The Brothers — Parable Of The One Lost

Can you find your way back home?

Once there was a young mother of three boys. Her deceased husband, the boy's father, transitioned to a better place after only 10 years of marriage. He left his young wife to raise a 4-year-old, a 7-year-old, and a 9-year-old. The mother was alone but she was determined to raise her little boys to be honorable men. They all attended weekly Sunday school, Sunday sermon, and Bible study sessions. The mother continued to work in corporate America to provide for her family.

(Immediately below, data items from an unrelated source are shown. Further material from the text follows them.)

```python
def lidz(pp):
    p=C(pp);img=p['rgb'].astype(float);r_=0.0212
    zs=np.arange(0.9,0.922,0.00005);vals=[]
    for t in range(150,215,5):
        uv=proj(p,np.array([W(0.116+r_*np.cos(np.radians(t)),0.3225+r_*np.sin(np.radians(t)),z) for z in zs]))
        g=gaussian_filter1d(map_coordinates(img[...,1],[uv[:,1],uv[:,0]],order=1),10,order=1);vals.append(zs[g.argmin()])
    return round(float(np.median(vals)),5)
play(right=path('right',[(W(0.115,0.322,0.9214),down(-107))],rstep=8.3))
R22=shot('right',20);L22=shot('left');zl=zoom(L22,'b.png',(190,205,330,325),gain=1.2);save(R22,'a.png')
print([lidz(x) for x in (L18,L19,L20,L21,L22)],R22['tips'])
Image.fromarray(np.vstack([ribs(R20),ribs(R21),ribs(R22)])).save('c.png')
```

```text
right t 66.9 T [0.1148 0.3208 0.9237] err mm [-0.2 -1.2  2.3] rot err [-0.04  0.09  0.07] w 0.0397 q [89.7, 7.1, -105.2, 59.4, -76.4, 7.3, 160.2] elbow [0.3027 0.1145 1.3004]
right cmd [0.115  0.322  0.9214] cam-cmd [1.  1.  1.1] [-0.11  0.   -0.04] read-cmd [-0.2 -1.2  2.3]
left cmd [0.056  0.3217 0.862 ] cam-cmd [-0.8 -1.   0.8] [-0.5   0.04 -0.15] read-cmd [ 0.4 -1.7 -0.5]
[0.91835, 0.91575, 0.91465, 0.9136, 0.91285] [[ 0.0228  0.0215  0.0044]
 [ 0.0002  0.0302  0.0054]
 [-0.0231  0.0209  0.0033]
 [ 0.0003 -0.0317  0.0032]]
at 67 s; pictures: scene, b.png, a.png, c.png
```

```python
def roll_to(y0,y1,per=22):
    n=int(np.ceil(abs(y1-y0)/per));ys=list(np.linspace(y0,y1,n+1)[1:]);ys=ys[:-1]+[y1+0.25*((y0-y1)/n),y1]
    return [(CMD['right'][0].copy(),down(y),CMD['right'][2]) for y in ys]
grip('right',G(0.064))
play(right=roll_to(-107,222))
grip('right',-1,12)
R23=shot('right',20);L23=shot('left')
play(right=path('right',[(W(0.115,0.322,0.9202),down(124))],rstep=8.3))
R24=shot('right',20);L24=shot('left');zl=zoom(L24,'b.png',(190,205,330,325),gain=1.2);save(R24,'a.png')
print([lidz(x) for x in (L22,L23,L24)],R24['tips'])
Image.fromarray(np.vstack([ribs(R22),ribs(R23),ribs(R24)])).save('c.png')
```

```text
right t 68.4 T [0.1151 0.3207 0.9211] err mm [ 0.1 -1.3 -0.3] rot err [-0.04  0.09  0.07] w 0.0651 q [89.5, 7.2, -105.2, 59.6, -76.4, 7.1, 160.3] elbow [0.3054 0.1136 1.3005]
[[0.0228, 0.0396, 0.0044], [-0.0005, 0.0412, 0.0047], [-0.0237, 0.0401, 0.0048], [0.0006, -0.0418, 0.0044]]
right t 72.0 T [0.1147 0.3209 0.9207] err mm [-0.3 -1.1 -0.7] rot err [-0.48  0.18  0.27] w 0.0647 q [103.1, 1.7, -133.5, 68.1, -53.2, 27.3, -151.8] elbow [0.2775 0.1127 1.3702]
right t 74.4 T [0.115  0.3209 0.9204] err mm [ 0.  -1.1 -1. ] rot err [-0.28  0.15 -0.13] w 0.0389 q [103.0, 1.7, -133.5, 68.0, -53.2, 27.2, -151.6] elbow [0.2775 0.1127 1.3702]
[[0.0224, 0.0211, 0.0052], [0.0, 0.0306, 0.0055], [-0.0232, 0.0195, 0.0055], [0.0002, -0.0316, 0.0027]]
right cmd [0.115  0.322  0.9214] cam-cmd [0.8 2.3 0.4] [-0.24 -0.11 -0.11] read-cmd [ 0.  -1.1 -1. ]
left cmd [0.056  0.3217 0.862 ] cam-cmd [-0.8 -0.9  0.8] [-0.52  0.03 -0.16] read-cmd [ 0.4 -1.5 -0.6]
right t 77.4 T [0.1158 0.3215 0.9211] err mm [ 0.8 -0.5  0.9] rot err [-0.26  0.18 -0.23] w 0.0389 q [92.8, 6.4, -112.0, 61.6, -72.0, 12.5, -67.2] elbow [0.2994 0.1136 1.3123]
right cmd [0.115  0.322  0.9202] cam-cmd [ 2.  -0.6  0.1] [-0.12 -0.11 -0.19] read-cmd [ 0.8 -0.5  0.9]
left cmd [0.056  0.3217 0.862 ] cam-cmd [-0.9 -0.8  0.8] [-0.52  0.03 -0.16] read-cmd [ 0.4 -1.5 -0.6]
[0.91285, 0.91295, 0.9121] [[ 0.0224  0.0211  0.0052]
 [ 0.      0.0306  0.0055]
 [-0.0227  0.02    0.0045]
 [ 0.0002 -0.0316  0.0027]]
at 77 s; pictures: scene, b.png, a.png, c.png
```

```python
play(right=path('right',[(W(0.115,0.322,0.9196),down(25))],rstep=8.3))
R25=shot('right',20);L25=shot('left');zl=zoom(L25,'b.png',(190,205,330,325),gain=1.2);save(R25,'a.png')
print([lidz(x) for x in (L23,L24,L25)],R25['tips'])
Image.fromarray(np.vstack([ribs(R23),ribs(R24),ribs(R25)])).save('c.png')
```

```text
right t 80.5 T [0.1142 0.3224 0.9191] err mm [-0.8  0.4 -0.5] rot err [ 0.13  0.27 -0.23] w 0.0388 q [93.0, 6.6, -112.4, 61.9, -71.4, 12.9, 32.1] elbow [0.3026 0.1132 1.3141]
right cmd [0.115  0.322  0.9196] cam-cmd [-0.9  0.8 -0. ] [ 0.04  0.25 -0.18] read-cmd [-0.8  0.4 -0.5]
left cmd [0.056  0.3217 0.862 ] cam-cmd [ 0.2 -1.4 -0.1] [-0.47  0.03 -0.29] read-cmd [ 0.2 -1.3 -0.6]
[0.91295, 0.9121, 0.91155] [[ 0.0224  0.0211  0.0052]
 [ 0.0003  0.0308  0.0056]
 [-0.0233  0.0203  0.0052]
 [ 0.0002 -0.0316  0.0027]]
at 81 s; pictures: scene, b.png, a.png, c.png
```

Her home was filled with love, home cooked meals, study times, playdates, and frequent family visits from cousins, uncles, aunts, and grandparents. The men in their families became an iatrical part of their lives teaching the boys how to conduct themselves as men. The boys were very bright. As the years passed, they all excelled in every area of their studies and in all sports. Upon graduation, each son graduated with honors and received enough funding through academic and athletic scholarships to pay the total cost of their college tuition. In their senior years of college, each son entered basketball, baseball, and football pro drafts with the representation of an uncle who was also a professional sports manager. Everyone signed with the team and sport of their choice: the oldest son basketball, the middle son football, and the youngest son baseball. After walking in their college graduations, each reported to training camp.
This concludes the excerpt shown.